Tandem colloidal quantum dot solar cells employing a graded recombination layer

Tuning of the electronic bandgap in colloidal quantum dots (CQDs) by changing their size enables the spectral response of CQD-based photodetectors 1 , 2 , 3 , 4 , 5 and photovoltaic 6 , 7 , 8 , 9 , 10 , 11 , 12 devices to be tailored. Multi-junction solar cells made from a combination of CQDs of differing sizes and thus bandgaps are a promising means by which to increase the energy harvested from the Sun's broad spectrum. Here, we report the first CQD tandem solar cells using the size-effect tuning of a single CQD material, PbS. We use a graded recombination layer to provide a progression of work functions from the hole-accepting electrode in the bottom cell to the electron-accepting electrode in the top cell, allowing matched electron and hole currents to meet and recombine.

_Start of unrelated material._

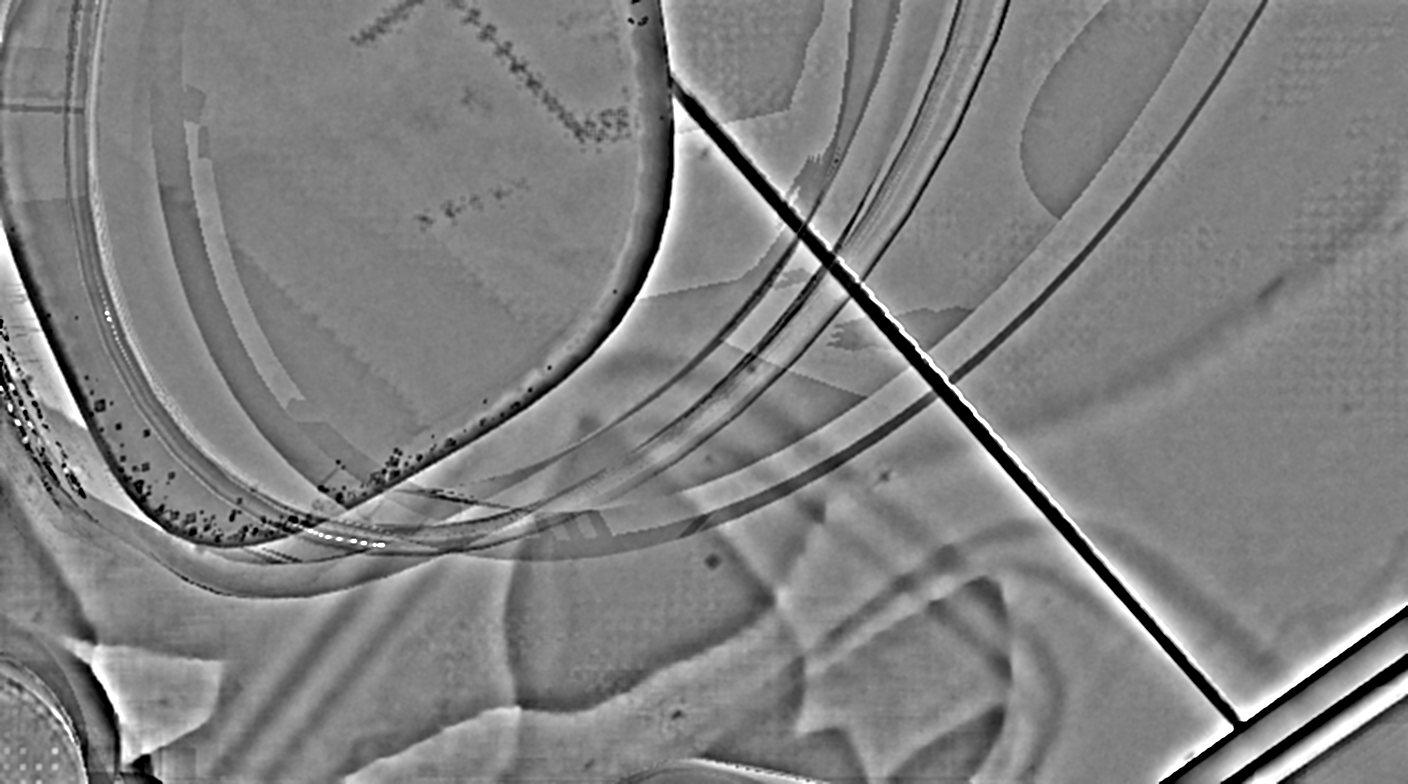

Our tandem solar cell has an open-circuit voltage of 1.06 V, equal to the sum of the two constituent single-junction devices, and a solar power conversion efficiency of up to 4.2%. Researchers report a colloidal quantum-dot solar cell that features two junctions, each designed to absorb and convert different spectral bands of light within the solar spectrum. The device offers a power conversion efficiency of 4.2% and an open circuit voltage of 1.06 V.